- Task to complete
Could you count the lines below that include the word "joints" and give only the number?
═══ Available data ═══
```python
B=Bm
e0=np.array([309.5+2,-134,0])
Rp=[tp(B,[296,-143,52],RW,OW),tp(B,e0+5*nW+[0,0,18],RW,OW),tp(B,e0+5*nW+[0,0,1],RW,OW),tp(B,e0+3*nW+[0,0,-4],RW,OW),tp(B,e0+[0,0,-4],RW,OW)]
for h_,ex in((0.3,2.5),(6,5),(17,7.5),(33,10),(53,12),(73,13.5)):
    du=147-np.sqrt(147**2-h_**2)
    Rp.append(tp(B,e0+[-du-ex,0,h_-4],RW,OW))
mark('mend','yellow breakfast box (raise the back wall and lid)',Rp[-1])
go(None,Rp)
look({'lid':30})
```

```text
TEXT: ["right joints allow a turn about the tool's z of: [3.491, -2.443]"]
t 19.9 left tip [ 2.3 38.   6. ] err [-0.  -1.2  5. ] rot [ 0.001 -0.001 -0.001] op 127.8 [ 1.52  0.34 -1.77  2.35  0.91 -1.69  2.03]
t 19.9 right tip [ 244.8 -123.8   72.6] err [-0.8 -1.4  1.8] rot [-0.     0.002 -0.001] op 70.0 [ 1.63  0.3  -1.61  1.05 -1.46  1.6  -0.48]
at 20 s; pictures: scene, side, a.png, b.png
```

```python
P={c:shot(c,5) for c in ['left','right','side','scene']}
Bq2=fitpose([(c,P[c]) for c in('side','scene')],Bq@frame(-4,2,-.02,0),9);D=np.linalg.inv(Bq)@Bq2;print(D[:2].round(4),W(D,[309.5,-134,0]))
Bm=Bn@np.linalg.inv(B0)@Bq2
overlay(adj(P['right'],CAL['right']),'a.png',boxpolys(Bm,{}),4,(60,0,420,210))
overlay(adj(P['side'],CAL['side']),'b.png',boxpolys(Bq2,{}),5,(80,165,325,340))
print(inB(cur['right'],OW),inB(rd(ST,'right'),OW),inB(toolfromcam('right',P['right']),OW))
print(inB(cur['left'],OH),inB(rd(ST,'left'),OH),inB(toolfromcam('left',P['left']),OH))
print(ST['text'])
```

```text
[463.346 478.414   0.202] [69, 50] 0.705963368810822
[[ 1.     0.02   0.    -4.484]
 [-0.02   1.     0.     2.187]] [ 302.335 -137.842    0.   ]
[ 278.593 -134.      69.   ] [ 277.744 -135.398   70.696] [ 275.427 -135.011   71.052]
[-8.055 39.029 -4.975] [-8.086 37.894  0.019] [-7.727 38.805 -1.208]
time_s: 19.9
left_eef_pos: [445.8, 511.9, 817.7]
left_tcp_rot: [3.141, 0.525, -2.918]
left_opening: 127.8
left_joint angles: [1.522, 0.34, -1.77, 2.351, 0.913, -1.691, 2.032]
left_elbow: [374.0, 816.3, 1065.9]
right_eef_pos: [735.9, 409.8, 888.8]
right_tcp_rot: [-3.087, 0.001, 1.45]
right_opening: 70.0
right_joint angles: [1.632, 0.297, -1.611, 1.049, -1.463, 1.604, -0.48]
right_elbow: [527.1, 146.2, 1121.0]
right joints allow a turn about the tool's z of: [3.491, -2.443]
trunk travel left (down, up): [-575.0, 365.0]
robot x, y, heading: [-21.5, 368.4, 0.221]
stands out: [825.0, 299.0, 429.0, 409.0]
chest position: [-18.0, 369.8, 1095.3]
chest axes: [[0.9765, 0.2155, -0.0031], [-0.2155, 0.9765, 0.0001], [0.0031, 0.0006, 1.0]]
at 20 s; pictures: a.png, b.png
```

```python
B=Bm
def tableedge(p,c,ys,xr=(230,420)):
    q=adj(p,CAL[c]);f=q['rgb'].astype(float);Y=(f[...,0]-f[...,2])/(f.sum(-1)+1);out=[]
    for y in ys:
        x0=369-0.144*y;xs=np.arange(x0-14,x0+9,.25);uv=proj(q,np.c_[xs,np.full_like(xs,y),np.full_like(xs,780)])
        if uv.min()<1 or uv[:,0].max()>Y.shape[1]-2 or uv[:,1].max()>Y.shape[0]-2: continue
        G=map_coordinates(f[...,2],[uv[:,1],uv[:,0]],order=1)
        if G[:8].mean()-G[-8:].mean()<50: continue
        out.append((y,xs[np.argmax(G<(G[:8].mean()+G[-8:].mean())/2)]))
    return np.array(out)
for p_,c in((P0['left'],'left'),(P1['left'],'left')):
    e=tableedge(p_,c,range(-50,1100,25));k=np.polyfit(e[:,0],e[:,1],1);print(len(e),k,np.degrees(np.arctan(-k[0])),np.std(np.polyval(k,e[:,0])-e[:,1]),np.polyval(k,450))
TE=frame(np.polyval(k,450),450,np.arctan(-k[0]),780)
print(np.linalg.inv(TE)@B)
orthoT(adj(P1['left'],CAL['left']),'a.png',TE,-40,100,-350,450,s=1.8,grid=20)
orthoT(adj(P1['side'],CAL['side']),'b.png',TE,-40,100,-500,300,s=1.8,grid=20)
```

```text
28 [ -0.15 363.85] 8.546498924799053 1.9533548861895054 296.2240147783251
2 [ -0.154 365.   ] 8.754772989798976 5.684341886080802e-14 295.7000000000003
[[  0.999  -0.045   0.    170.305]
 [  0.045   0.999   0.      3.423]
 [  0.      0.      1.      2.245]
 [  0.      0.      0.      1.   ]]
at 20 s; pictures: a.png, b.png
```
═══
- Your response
2